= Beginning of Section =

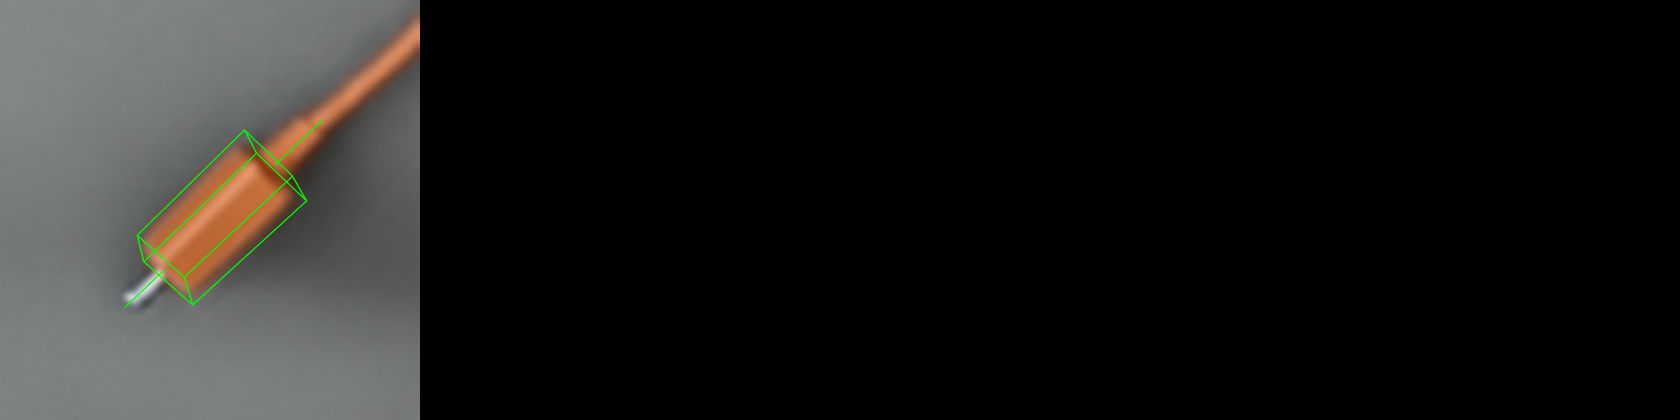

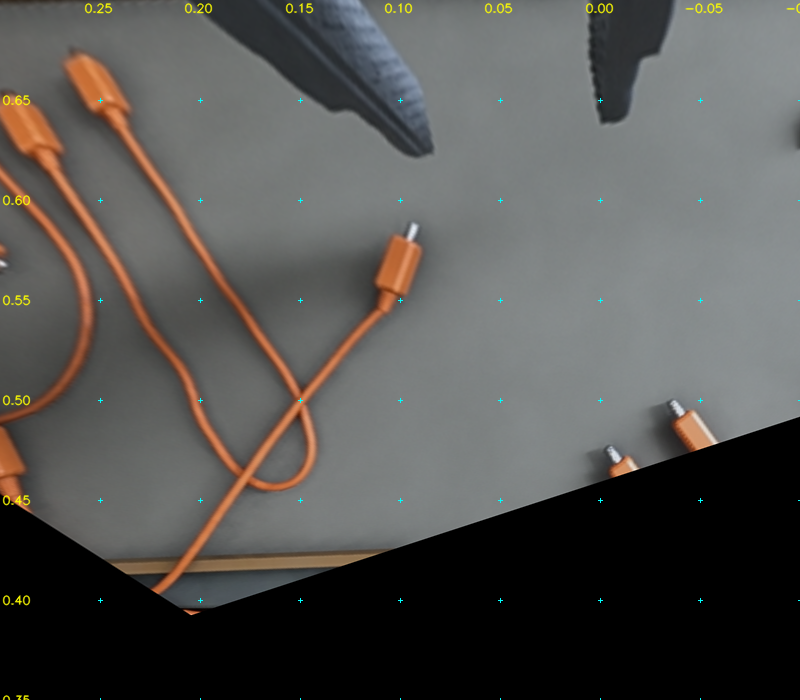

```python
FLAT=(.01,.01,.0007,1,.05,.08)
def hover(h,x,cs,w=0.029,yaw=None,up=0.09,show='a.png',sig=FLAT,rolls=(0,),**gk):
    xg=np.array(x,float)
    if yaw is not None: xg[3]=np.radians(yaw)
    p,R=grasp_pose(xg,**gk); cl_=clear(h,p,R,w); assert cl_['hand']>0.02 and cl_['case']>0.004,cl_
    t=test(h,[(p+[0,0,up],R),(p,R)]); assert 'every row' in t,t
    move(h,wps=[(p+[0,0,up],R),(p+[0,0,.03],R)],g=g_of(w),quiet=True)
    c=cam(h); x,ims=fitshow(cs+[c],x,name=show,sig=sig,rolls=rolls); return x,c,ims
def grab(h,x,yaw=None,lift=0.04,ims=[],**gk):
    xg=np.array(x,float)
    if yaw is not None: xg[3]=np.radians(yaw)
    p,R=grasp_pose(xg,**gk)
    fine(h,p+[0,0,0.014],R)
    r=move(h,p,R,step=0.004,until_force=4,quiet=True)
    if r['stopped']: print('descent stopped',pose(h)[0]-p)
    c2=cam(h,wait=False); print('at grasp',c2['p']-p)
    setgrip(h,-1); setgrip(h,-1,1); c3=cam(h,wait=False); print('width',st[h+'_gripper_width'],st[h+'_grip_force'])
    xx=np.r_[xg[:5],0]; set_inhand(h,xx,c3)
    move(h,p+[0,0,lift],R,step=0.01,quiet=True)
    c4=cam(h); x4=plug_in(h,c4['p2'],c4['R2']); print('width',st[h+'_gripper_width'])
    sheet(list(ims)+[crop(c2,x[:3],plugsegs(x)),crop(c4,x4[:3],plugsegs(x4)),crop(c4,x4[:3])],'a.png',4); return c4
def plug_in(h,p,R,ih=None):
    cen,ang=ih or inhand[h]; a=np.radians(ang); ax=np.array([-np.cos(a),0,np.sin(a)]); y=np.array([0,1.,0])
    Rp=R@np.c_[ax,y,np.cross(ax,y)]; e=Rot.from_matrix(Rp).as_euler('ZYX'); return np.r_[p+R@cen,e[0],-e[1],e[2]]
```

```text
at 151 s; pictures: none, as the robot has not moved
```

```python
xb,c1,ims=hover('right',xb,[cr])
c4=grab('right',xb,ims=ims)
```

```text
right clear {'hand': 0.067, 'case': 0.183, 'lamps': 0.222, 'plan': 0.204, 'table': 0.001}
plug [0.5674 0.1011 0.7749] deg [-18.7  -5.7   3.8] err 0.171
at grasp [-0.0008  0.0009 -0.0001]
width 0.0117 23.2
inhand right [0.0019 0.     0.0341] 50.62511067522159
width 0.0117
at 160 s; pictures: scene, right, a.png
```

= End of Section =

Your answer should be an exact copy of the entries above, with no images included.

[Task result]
```python
FLAT=(.01,.01,.0007,1,.05,.08)
def hover(h,x,cs,w=0.029,yaw=None,up=0.09,show='a.png',sig=FLAT,rolls=(0,),**gk):
    xg=np.array(x,float)
    if yaw is not None: xg[3]=np.radians(yaw)
    p,R=grasp_pose(xg,**gk); cl_=clear(h,p,R,w); assert cl_['hand']>0.02 and cl_['case']>0.004,cl_
    t=test(h,[(p+[0,0,up],R),(p,R)]); assert 'every row' in t,t
    move(h,wps=[(p+[0,0,up],R),(p+[0,0,.03],R)],g=g_of(w),quiet=True)
    c=cam(h); x,ims=fitshow(cs+[c],x,name=show,sig=sig,rolls=rolls); return x,c,ims
def grab(h,x,yaw=None,lift=0.04,ims=[],**gk):
    xg=np.array(x,float)
    if yaw is not None: xg[3]=np.radians(yaw)
    p,R=grasp_pose(xg,**gk)
    fine(h,p+[0,0,0.014],R)
    r=move(h,p,R,step=0.004,until_force=4,quiet=True)
    if r['stopped']: print('descent stopped',pose(h)[0]-p)
    c2=cam(h,wait=False); print('at grasp',c2['p']-p)
    setgrip(h,-1); setgrip(h,-1,1); c3=cam(h,wait=False); print('width',st[h+'_gripper_width'],st[h+'_grip_force'])
    xx=np.r_[xg[:5],0]; set_inhand(h,xx,c3)
    move(h,p+[0,0,lift],R,step=0.01,quiet=True)
    c4=cam(h); x4=plug_in(h,c4['p2'],c4['R2']); print('width',st[h+'_gripper_width'])
    sheet(list(ims)+[crop(c2,x[:3],plugsegs(x)),crop(c4,x4[:3],plugsegs(x4)),crop(c4,x4[:3])],'a.png',4); return c4
def plug_in(h,p,R,ih=None):
    cen,ang=ih or inhand[h]; a=np.radians(ang); ax=np.array([-np.cos(a),0,np.sin(a)]); y=np.array([0,1.,0])
    Rp=R@np.c_[ax,y,np.cross(ax,y)]; e=Rot.from_matrix(Rp).as_euler('ZYX'); return np.r_[p+R@cen,e[0],-e[1],e[2]]
```

```text
at 151 s; pictures: none, as the robot has not moved
```

```python
xb,c1,ims=hover('right',xb,[cr])
c4=grab('right',xb,ims=ims)
```

```text
right clear {'hand': 0.067, 'case': 0.183, 'lamps': 0.222, 'plan': 0.204, 'table': 0.001}
plug [0.5674 0.1011 0.7749] deg [-18.7  -5.7   3.8] err 0.171
at grasp [-0.0008  0.0009 -0.0001]
width 0.0117 23.2
inhand right [0.0019 0.     0.0341] 50.62511067522159
width 0.0117
at 160 s; pictures: scene, right, a.png
```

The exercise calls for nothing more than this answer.